NCSS teachers, staff and administrators have been taking training to become poverty informed. Later this spring, NCSS will invite community members to an awareness seminar so they too can become poverty informed. Craig Lockhart, deputy superintendent, said, “I encourage you to come out and bring a friend. The more of us who know about these issues, the more of us can support our community.”

According to Fuhrey, a poverty informed individual and community does not make false assumptions about families in poverty. “I heard someone recently say that mom just keeps having more babies so she can stay on the welfare roll and get more money. But they don’t get more money. That’s what people think, but it’s not true.”

The NCSS’s poverty initiative will eventually seek to identify influential people willing to participate as “navigators” and be partnered with “neighbors,” that is, with people and families impacted by poverty.

“Navigators would partner with neighbors not to give them food or money or resources, but to help them navigate through the situation of poverty,” Fuhrey said. “Particularly those who are impacted by generational poverty, and there are many families who generation after generation struggle with poverty.”
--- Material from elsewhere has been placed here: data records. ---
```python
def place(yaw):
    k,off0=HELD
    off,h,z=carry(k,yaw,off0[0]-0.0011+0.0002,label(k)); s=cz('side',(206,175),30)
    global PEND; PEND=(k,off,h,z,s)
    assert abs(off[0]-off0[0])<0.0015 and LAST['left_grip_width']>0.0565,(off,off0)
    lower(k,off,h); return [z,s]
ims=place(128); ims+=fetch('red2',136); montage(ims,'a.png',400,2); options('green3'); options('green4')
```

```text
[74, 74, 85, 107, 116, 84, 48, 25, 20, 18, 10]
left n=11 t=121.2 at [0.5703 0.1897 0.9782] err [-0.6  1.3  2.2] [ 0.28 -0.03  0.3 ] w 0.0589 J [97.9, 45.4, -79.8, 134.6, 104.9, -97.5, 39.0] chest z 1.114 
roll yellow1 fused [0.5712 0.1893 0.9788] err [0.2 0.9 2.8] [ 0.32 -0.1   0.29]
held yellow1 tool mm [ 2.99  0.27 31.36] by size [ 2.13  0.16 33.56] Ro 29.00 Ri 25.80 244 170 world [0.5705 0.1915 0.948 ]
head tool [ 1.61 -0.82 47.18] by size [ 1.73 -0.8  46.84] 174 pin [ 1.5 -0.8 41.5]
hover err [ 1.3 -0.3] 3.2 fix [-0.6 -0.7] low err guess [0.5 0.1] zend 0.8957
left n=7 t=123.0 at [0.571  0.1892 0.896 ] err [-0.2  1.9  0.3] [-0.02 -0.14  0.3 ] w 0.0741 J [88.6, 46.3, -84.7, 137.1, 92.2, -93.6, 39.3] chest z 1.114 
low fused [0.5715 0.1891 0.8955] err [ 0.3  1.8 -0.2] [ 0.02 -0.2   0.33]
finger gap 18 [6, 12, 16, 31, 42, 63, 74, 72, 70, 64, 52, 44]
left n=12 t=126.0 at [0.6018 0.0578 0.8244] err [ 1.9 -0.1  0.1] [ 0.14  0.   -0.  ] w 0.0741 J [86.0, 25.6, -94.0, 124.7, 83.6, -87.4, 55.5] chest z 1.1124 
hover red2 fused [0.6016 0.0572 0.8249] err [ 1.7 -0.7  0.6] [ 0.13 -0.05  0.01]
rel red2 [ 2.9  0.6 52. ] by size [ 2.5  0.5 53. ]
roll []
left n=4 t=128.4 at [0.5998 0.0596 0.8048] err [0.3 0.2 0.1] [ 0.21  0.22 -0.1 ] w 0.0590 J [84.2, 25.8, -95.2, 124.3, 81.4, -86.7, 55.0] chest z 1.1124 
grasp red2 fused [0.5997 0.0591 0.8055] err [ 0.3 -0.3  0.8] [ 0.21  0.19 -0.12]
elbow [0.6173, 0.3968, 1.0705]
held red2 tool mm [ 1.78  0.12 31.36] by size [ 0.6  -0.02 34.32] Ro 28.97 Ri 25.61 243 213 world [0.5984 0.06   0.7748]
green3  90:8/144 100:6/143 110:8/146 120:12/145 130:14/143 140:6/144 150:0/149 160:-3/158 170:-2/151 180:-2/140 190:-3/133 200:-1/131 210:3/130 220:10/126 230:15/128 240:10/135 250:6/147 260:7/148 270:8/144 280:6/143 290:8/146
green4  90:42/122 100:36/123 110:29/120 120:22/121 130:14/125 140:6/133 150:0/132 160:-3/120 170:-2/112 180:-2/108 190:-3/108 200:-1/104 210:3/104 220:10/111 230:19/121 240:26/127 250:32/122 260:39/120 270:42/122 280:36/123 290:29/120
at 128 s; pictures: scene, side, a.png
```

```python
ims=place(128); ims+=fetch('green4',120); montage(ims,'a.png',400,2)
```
NCSS is working with experts Donna Beegle, president, and Elia Moreno, national program director for Communication Across Barriers. Communication Across Barriers is a 25-year-old organization based in Tigard, Oregon dedicated to helping professionals and communities “break the cycle of poverty in America.” Elia Moreno has been instrumental in setting up a successful community initiative of the sort NCSS envisions in Amarillo, Texas. Beegle will be in Covington this spring to lead a pair of training seminars, one for community members and one for teachers.